|The walls were up but we had no roof.|
I can hardly believe we've been living here for 10 months already. Over that time, we've been slowly getting more and more settled in and at some point along the way this structure has really started to feel like our home. Although, I've been a little surprised at how slowly the decorating process has gone. I guess I was overly optimistic about how long it would take me to make decisions and carry out the tasks. Maybe even underestimating just how much would need to be done.

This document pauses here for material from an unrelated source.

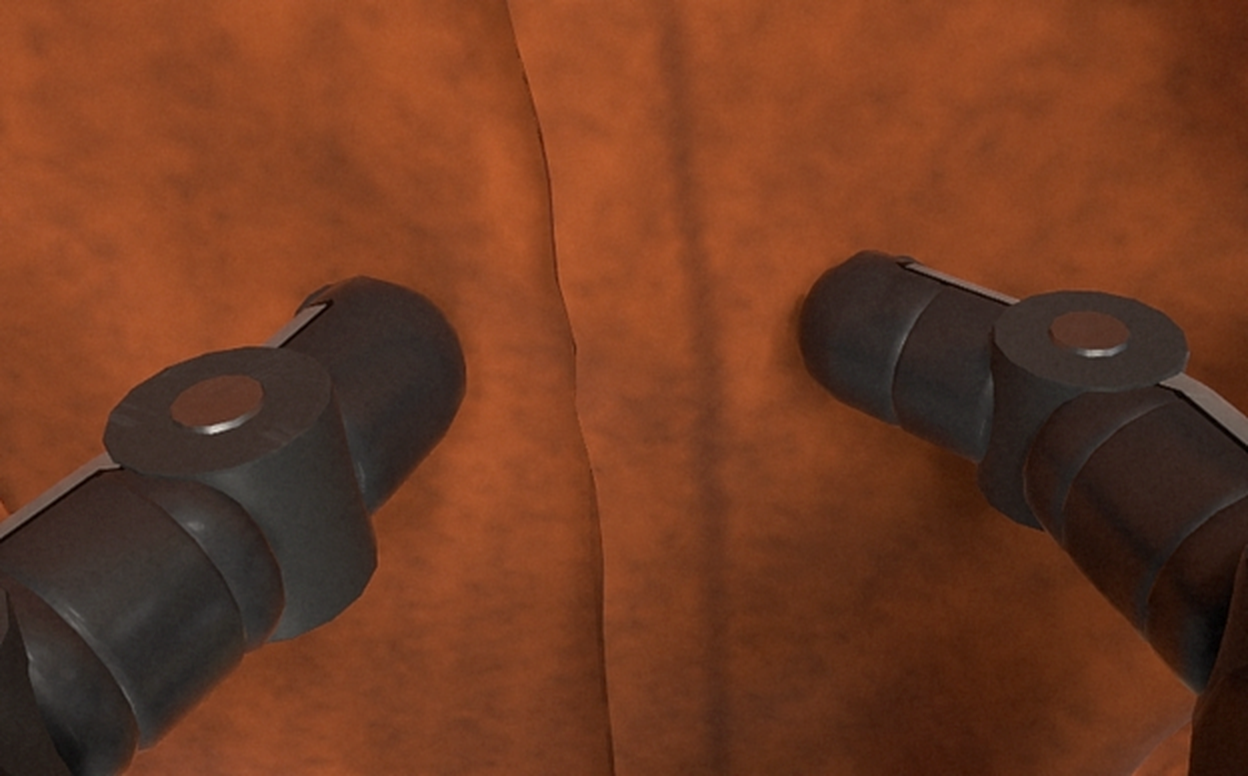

The way I see it, this slow progress is actually a good thing. I'm loving every moment of it and think I will actually be a little sad when I'm done. Obviously I'll be happy to have it done but I will miss the doing - does that make sense? Anyway, the slow progress is also good on the budget. Not only are we stretching our purchases out over a long period of time, but I'm also taking my time searching for great pieces at great bargains.
So much of my life is consumed by my symptoms. Each and every moment that pulls my focus away from all that crap is a true gift. I may not be able to do much, I may struggle everyday with my health/pain, but I am still living, still moving forward and accomplishing things. Granted, I may be accomplishing at a rate much slower than healthy women my age but that doesn't really matter. My journey through this life has nothing to do with the journey of any other.
I'm so lucky that I'm still able to do things, no matter how slowly I do them.